Africa’s startup ecosystems are growing rapidly across individual countries, but the absence of regional coordination continues to limit their ability to scale into globally competitive technology platforms, speakers warned during a panel on Startups × Government: Closing the Creation and Adoption Gap at GITEX Africa in Marrakech.
While national governments are increasingly supporting innovation through digital transformation programs and public-sector technology procurement, fragmentation across regulatory environments, infrastructure access, and financing ecosystems remains one of the biggest structural barriers to continental-scale growth.
Alpha Amadou Dia, Director of Operations and Investment Lead at DPENP–CEAC, said efforts to support startups at the country level risk losing impact without alignment across regions where markets, infrastructure systems, and investment frameworks intersect.
“On a country level, you can do what you can for startups to grow, but if you don’t align at the regional level, where the real scale exists, you are limiting the outcome,” he said.
The discussion highlighted that scaling innovation across Africa requires coordinated investments in digital infrastructure, access to long-term capital, and shared platforms capable of supporting emerging AI and data-driven applications.

Governments, speakers noted, remain the single largest anchor customers for digital solutions in most emerging markets. Palani Panneervel, Chief Executive Officer of ICT Infracon, emphasized that public-sector demand – particularly through e-government programs – plays a decisive role in shaping early-stage technology ecosystems and creating viable markets for startups deploying new services.
As artificial intelligence begins to reshape digital service delivery, this procurement role is expected to become even more significant, positioning governments not only as regulators but as infrastructure catalysts for innovation adoption.
The panel also underscored the importance of governance frameworks that balance innovation incentives with public trust. Rami Abi Akl, Head of the Digital Affairs and AI Department at the French Ministry of Foreign Affairs, argued that trusted AI systems depend on regulatory environments capable of protecting citizens while enabling experimentation and investment.
He pointed to the European Union’s AI Act as an example of how governments can create guardrails that support innovation without concentrating benefits among a small number of actors. Ensuring broad access to infrastructure, he added, will be essential if AI is to become a shared economic platform rather than a specialized capability limited to a few markets.
Energy availability and sustainability were also identified as emerging constraints on Africa’s AI ambitions. As compute-intensive workloads expand, countries will increasingly need to align digital infrastructure strategies with renewable energy planning and more efficient “frugal AI” deployment approaches that reduce power consumption without limiting innovation capacity.

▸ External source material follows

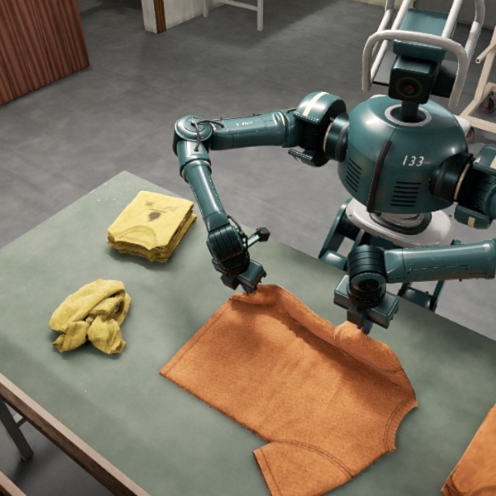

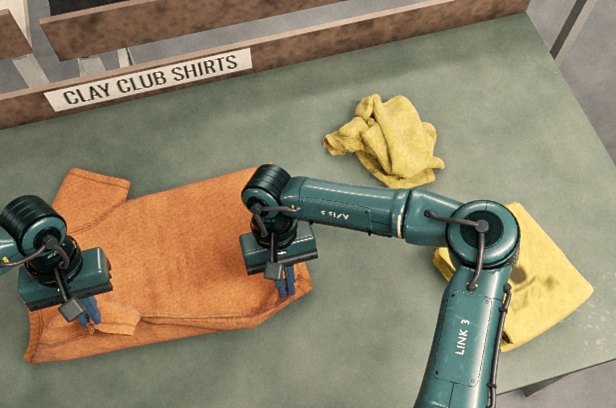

Speakers agreed that closing the gap between innovation creation and adoption will require governments to move beyond policy support toward acting as coordinated infrastructure partners across borders. Without regional frameworks for shared standards, interoperable platforms, and aligned investment strategies, Africa risks producing strong national startup ecosystems that struggle to translate into continental digital markets.
As African governments expand digital public infrastructure and implement frameworks such as the AfCFTA Digital Trade Protocol, the challenge ahead will be ensuring that innovation ecosystems are not only created locally, but enabled to scale regionally.